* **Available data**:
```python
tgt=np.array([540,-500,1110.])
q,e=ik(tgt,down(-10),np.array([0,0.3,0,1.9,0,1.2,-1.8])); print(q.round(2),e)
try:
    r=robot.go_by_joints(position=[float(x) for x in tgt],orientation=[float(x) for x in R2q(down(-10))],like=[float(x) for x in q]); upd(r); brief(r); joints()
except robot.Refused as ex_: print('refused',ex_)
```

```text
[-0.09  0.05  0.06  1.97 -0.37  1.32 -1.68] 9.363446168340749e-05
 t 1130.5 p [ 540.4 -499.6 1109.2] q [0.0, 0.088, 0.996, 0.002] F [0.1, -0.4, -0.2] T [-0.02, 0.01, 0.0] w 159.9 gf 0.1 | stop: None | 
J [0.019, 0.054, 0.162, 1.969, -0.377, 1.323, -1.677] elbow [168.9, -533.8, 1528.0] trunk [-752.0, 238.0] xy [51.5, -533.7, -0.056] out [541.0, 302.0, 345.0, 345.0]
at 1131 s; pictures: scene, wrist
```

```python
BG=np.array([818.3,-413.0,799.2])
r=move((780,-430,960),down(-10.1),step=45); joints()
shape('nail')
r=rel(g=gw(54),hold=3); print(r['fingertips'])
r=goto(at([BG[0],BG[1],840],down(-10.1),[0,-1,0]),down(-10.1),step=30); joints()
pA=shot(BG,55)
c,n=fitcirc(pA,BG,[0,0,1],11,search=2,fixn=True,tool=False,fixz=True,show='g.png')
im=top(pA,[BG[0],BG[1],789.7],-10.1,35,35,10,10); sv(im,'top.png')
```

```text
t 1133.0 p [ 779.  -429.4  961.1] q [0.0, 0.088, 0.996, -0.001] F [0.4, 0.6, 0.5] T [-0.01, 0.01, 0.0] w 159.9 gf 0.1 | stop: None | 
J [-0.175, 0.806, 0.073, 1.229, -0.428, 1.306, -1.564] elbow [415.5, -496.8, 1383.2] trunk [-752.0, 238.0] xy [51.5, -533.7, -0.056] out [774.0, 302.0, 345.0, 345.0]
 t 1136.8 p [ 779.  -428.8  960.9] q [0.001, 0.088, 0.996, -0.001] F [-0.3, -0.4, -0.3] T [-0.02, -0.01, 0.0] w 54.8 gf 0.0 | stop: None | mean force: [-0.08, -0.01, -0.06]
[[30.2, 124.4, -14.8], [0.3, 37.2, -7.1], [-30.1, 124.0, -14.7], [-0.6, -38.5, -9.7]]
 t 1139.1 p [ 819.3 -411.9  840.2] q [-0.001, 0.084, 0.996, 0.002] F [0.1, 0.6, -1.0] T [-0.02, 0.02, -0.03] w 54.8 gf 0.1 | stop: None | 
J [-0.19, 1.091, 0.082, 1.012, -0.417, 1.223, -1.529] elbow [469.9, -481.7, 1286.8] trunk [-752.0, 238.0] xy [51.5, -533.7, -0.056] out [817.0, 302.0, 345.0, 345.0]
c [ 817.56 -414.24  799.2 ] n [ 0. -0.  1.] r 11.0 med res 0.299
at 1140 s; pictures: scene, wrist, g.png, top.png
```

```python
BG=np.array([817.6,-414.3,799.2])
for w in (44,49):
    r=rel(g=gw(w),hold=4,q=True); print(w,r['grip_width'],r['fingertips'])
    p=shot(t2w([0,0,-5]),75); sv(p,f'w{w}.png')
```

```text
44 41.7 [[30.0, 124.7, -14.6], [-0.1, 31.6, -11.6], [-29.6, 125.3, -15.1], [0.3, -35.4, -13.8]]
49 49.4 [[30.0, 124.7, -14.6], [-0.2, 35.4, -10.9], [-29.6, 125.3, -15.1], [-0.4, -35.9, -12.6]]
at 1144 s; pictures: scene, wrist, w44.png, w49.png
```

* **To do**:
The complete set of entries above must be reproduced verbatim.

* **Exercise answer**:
```python
tgt=np.array([540,-500,1110.])
q,e=ik(tgt,down(-10),np.array([0,0.3,0,1.9,0,1.2,-1.8])); print(q.round(2),e)
try:
    r=robot.go_by_joints(position=[float(x) for x in tgt],orientation=[float(x) for x in R2q(down(-10))],like=[float(x) for x in q]); upd(r); brief(r); joints()
except robot.Refused as ex_: print('refused',ex_)
```

```text
[-0.09  0.05  0.06  1.97 -0.37  1.32 -1.68] 9.363446168340749e-05
 t 1130.5 p [ 540.4 -499.6 1109.2] q [0.0, 0.088, 0.996, 0.002] F [0.1, -0.4, -0.2] T [-0.02, 0.01, 0.0] w 159.9 gf 0.1 | stop: None | 
J [0.019, 0.054, 0.162, 1.969, -0.377, 1.323, -1.677] elbow [168.9, -533.8, 1528.0] trunk [-752.0, 238.0] xy [51.5, -533.7, -0.056] out [541.0, 302.0, 345.0, 345.0]
at 1131 s; pictures: scene, wrist
```

```python
BG=np.array([818.3,-413.0,799.2])
r=move((780,-430,960),down(-10.1),step=45); joints()
shape('nail')
r=rel(g=gw(54),hold=3); print(r['fingertips'])
r=goto(at([BG[0],BG[1],840],down(-10.1),[0,-1,0]),down(-10.1),step=30); joints()
pA=shot(BG,55)
c,n=fitcirc(pA,BG,[0,0,1],11,search=2,fixn=True,tool=False,fixz=True,show='g.png')
im=top(pA,[BG[0],BG[1],789.7],-10.1,35,35,10,10); sv(im,'top.png')
```

```text
t 1133.0 p [ 779.  -429.4  961.1] q [0.0, 0.088, 0.996, -0.001] F [0.4, 0.6, 0.5] T [-0.01, 0.01, 0.0] w 159.9 gf 0.1 | stop: None | 
J [-0.175, 0.806, 0.073, 1.229, -0.428, 1.306, -1.564] elbow [415.5, -496.8, 1383.2] trunk [-752.0, 238.0] xy [51.5, -533.7, -0.056] out [774.0, 302.0, 345.0, 345.0]
 t 1136.8 p [ 779.  -428.8  960.9] q [0.001, 0.088, 0.996, -0.001] F [-0.3, -0.4, -0.3] T [-0.02, -0.01, 0.0] w 54.8 gf 0.0 | stop: None | mean force: [-0.08, -0.01, -0.06]
[[30.2, 124.4, -14.8], [0.3, 37.2, -7.1], [-30.1, 124.0, -14.7], [-0.6, -38.5, -9.7]]
 t 1139.1 p [ 819.3 -411.9  840.2] q [-0.001, 0.084, 0.996, 0.002] F [0.1, 0.6, -1.0] T [-0.02, 0.02, -0.03] w 54.8 gf 0.1 | stop: None | 
J [-0.19, 1.091, 0.082, 1.012, -0.417, 1.223, -1.529] elbow [469.9, -481.7, 1286.8] trunk [-752.0, 238.0] xy [51.5, -533.7, -0.056] out [817.0, 302.0, 345.0, 345.0]
c [ 817.56 -414.24  799.2 ] n [ 0. -0.  1.] r 11.0 med res 0.299
at 1140 s; pictures: scene, wrist, g.png, top.png
```

```python
BG=np.array([817.6,-414.3,799.2])
for w in (44,49):
    r=rel(g=gw(w),hold=4,q=True); print(w,r['grip_width'],r['fingertips'])
    p=shot(t2w([0,0,-5]),75); sv(p,f'w{w}.png')
```

```text
44 41.7 [[30.0, 124.7, -14.6], [-0.1, 31.6, -11.6], [-29.6, 125.3, -15.1], [0.3, -35.4, -13.8]]
49 49.4 [[30.0, 124.7, -14.6], [-0.2, 35.4, -10.9], [-29.6, 125.3, -15.1], [-0.4, -35.9, -12.6]]
at 1144 s; pictures: scene, wrist, w44.png, w49.png
```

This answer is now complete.